L'obligation de construire :
Elle conditionne la qualification juridique. Un bail
qui ne prévoit qu'une faculté de construire ne peut être
qualifié de bail à construction.
Il est souhaitable que le bail à construction
décrive précisément les constructions que le preneur
s'oblige à édifier. Le TGI de Marseille a même jugé
que cette description était nécessaire à la qualification
juridique de bail à construction (TGI Marseille, 26 mars 1973 :
Ann. Loyers 1973, p. 1007) mais ce n'est pas l'avis exprimé dans
la RM JO AN 7 février 1970, p. 307).
Remarque : Sur le plan fiscal, l'administration estime
que l'édification de bâtiments non prévus au bail
initial mais convenu dans un avenant postérieur, sans modification
de la durée du bail, ne permet pas à ces bâtiments
de bénéficier du régime prévu pour les constructions
réalisées dans le cadre d'un bail à construction
(RM Sergheraert 3 juin 1991, n° 38 247, JOAN p. 2167). Le même
avis, pour des constructions non prévues au bail initial, se retrouve
sous la plume de Mme le commissaire du Gouvernement S. Boissard (sur CE
14 janvier 2004, n° 227969, Pacé : Droit Fiscal 2004, n°
28, comm. 1133). Ces positions renforcent l'utilité d'une description
suffisante, dans le bail, des bâtiments à édifier.

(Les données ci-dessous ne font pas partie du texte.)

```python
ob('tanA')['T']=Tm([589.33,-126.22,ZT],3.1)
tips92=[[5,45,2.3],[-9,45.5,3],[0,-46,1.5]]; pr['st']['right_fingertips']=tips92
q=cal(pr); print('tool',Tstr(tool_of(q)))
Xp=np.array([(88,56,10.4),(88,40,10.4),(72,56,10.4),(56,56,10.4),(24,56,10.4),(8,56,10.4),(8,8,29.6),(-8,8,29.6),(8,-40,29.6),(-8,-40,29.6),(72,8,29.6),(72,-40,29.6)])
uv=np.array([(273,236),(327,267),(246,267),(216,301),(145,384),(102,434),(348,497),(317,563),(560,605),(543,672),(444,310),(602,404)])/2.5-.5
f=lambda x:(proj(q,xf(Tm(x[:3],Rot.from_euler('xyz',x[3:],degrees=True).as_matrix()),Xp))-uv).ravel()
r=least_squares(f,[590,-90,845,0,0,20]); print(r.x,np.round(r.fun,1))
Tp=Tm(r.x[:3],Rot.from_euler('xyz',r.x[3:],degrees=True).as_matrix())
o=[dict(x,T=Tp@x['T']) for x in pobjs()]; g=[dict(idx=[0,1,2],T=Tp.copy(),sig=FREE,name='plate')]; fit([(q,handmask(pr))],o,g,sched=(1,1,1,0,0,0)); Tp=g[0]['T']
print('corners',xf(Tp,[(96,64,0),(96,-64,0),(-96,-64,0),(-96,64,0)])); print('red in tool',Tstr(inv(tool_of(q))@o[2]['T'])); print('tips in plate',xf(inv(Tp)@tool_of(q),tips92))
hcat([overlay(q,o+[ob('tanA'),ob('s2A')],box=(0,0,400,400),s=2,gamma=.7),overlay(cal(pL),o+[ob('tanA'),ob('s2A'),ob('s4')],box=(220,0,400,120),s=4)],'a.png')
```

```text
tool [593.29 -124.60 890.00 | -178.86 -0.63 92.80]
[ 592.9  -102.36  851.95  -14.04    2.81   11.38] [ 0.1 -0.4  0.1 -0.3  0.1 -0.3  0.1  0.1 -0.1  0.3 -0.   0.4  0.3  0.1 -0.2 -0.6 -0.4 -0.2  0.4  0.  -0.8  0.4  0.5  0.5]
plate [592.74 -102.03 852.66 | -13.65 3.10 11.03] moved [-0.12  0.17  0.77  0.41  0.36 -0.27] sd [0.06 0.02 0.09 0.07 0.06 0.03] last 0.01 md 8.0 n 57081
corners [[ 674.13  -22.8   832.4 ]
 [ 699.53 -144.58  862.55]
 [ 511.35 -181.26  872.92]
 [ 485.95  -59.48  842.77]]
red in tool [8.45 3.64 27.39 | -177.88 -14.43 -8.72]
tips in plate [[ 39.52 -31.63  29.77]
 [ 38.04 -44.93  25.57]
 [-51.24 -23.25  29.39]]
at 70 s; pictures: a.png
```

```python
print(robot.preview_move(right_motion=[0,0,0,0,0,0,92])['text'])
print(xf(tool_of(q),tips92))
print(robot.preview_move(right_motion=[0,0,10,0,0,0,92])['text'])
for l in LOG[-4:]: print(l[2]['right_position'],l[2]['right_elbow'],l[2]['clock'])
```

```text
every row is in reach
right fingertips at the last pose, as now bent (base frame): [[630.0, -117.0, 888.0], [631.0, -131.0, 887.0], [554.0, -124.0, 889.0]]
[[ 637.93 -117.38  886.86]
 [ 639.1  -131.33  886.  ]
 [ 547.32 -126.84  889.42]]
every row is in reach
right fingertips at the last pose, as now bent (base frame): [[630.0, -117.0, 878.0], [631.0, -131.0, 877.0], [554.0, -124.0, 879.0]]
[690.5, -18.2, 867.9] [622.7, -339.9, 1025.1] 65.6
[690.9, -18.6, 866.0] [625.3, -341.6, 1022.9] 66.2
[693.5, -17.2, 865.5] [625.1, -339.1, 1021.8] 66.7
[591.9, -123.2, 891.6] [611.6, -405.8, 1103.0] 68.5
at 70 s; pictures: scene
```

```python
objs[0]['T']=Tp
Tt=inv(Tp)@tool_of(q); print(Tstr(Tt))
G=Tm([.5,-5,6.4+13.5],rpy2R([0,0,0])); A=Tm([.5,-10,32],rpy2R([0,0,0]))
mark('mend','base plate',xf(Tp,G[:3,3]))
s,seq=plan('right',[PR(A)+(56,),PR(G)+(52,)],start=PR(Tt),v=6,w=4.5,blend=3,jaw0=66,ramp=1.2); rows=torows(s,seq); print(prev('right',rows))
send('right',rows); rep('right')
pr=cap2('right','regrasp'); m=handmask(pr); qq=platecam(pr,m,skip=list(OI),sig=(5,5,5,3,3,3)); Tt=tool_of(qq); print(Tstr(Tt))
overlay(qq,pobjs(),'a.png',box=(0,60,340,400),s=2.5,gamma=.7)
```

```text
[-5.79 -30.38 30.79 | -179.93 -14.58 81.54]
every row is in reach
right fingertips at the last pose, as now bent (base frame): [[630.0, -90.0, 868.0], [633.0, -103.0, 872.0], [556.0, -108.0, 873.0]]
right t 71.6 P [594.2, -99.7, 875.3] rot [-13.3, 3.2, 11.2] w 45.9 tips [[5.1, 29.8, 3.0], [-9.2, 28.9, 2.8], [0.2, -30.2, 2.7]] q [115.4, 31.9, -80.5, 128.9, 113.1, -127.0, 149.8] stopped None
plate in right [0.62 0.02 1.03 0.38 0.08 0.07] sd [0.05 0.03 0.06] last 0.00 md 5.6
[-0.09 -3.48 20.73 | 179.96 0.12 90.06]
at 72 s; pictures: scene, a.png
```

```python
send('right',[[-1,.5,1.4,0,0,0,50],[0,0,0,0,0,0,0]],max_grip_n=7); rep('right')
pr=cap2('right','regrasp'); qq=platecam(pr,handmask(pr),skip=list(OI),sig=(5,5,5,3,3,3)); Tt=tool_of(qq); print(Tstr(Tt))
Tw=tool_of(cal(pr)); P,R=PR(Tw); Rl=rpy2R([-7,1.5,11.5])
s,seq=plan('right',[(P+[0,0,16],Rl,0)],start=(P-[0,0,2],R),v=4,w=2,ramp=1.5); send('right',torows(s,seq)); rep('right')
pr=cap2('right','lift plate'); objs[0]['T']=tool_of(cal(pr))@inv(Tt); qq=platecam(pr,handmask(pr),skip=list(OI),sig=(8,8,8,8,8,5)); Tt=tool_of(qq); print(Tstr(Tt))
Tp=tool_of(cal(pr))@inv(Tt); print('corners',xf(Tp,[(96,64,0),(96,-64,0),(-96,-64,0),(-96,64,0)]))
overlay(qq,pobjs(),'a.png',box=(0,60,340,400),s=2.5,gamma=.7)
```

L'obligation de construire est complétée
par celle de maintenir les constructions en bon état jusqu'au terme
du bail.
La constitution d'un droit réel au profit
du preneur :
L'existence d'un droit réel au profit du preneur
est une condition de qualification.
Il s'ensuit que le bailleur doit avoir la capacité
d'aliéner une chose immobilière. En cas de démembrement,
le concours du nu-propriétaire est donc indispensable.
Lorsque des servitudes sont indispensables à la
construction, le bail ne peut interdire au preneur de les constituer et
elles survivent à la fin du bail. Ainsi par exemple pour des servitudes
de passage, d'appui ou de cour commune.
Le preneur peut céder le bail à un ou plusieurs
cessionnaires, ou l'apporter à une société. Il reste
garant, vis-à-vis du bailleur, jusqu'à l'achèvement
des constructions qu'il s'était engagé à édifier.
La taxe foncière est intégralement à
la charge du preneur (article 1400.II du CGI - La règle est identique
à celle du bail emphytéotique).
Le preneur peut enfin hypothéquer les droits qu'il
détient. Cette hypothèque s'éteint à l'expiration
du bail. L'article L. 251-6, 2ème alinéa prévoit
qu'en cas de résiliation amiable ou judiciaire, les privilèges
ou hypothèques nés du chef du preneur ne s'éteignent
qu'à la date primitivement convenue pour l'expiration du bail.
Cette disposition pose de sérieuses difficultés d'application
et ne semble avoir généré aucune jurisprudence.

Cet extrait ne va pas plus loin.